Levine tomó un sorbo de cerveza.
—Lo es.
—Una maravilla —siguió Gutiérrez—. ¿Qué llevas ahí en la solapa superior? ¿Un teléfono portátil para comunicaciones vía satélite? ¿Y un GPS? ¿Qué se les ocurrirá la próxima vez? Muy ingenioso. Te habrá costado una…
—Marty —dijo Levine con tono irritado—, déjate de pavadas. ¿Vas a contármelo o no?
—¿Contarte qué?
—Quiero saber qué demonios pasa aquí.
—Oye, Richard, siento que…
—No —lo interrumpió Levine—. En la playa había un espécimen muy importante, Marty, y lo han destruido. No me explico por qué lo permitiste.
Gutiérrez lanzó un suspiro y echó un vistazo a los turistas que ocupaban las otras mesas.
—Esto es confidencial, ¿queda claro? —dijo por fin.
—Sí, de acuerdo.
—Se ha convertido en un grave problema para el país.
—¿A qué te refieres?
—De vez en cuando aparecen en la costa… en fin, formas aberrantes. Viene ocurriendo desde hace varios años.
—¿Formas aberrantes? —repitió Levine, moviendo la cabeza en un gesto de incredulidad.
—Es el término oficial para esa clase de especímenes —aclaró Gutiérrez—. En el gobierno nadie desea una definición más exacta. Empezó hace unos cinco años. Se descubrieron unos cuantos animales en las montañas, cerca de un apartado centro de investigación agrícola donde cultivaban variedades experimentales de semillas de soja.
—¿Semillas de soja?
Gutiérrez asintió con la cabeza.
—Por lo visto esos animales se sienten atraídos por las semillas y algunas clases de hierba. Se supone que necesitan a toda costa una alimentación rica en cierto aminoácido, la lisina. Pero no son más que conjeturas. Quizá simplemente les gusten ciertos cultivos…

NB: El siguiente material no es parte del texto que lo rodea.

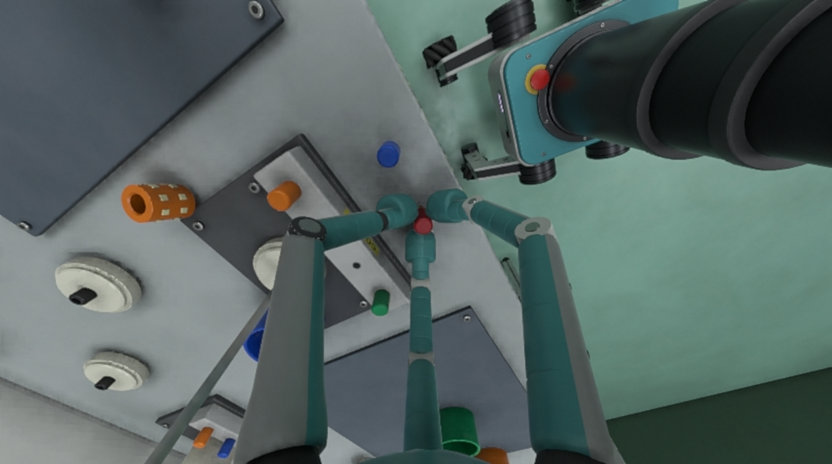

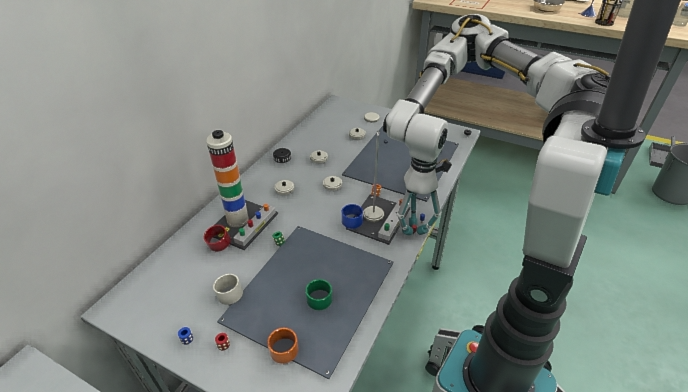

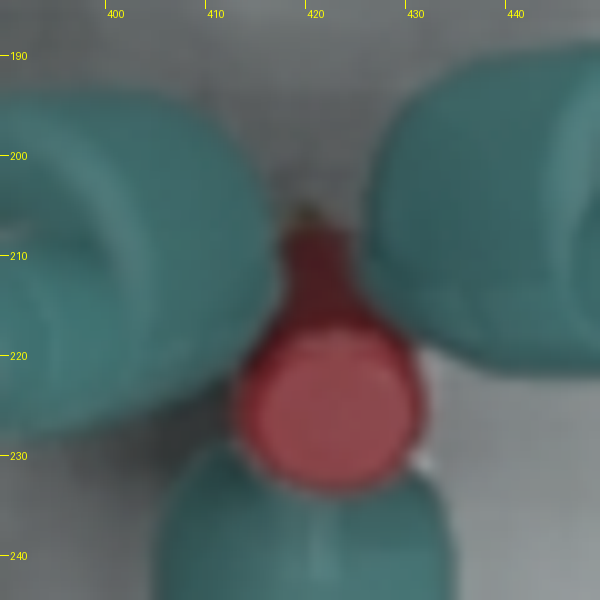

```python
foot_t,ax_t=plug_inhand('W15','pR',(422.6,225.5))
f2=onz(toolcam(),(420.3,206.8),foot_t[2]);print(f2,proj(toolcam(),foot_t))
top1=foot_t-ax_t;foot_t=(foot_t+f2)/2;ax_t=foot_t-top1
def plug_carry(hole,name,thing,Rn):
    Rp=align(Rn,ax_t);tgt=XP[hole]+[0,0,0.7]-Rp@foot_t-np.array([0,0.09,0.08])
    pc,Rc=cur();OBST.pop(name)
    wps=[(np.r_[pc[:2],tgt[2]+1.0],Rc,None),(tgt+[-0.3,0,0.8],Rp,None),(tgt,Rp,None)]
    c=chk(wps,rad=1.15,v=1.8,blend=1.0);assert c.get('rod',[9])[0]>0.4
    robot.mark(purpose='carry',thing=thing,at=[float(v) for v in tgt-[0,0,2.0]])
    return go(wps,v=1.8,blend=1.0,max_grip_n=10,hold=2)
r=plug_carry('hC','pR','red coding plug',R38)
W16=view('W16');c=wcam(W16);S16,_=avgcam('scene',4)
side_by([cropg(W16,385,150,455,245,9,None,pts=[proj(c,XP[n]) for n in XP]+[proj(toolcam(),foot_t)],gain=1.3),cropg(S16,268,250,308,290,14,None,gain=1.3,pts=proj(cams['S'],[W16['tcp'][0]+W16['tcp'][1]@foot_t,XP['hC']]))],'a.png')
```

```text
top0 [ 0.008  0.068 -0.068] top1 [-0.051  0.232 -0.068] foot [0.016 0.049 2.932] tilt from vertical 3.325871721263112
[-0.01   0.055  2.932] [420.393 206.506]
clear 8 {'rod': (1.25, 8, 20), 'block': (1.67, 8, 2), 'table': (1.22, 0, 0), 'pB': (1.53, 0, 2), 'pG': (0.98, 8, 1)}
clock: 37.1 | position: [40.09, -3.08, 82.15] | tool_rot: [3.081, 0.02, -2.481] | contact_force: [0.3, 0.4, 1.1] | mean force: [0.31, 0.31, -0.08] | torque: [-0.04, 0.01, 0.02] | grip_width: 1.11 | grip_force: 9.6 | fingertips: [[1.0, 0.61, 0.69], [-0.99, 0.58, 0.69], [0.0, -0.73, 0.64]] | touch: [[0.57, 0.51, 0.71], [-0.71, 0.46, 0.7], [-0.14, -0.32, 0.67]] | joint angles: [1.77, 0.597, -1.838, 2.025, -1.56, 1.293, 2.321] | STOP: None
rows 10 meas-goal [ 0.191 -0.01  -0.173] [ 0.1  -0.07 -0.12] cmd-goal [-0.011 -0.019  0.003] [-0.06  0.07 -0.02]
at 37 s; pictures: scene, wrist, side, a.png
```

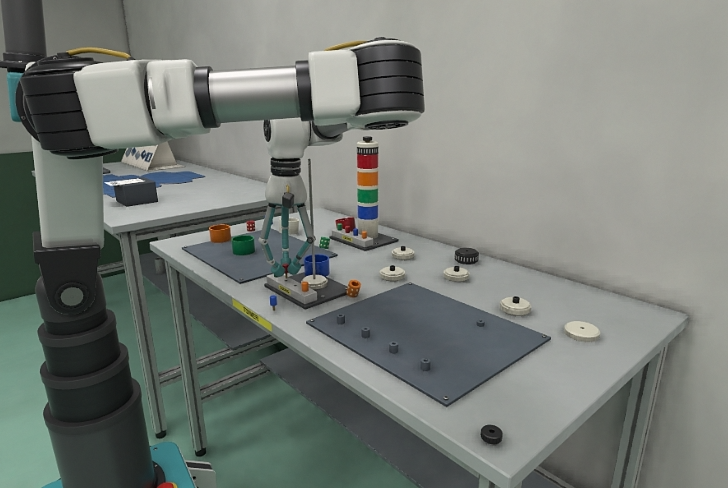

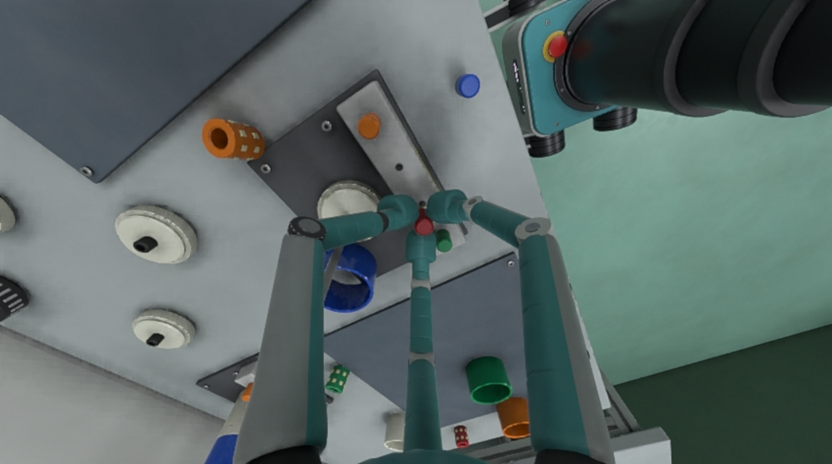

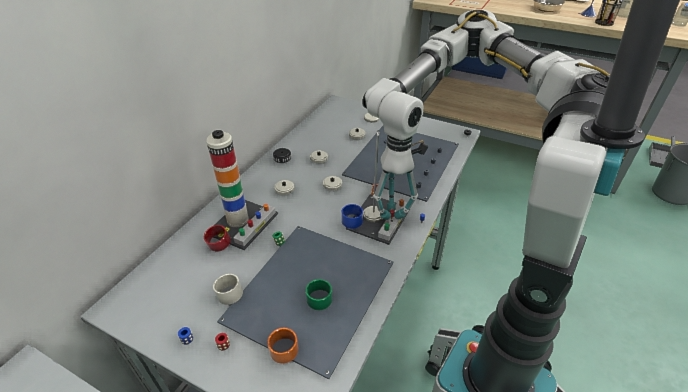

—Marty, no me importa si les gustan la cerveza y las galletas saladas —dijo Levine—. Sólo una cosa importa: ¿de dónde proceden esos animales?
—Nadie lo sabe.
Levine pasó eso por alto, al menos por el momento.
—¿Qué sucedió con todos esos otros animales?
—Todos fueron destruidos, y que yo sepa durante varios años no se encontró ninguno más. Pero, según parece, ahora ha empezado de nuevo. En el último año encontramos los restos de otros cuatro animales, incluido el que viste hoy.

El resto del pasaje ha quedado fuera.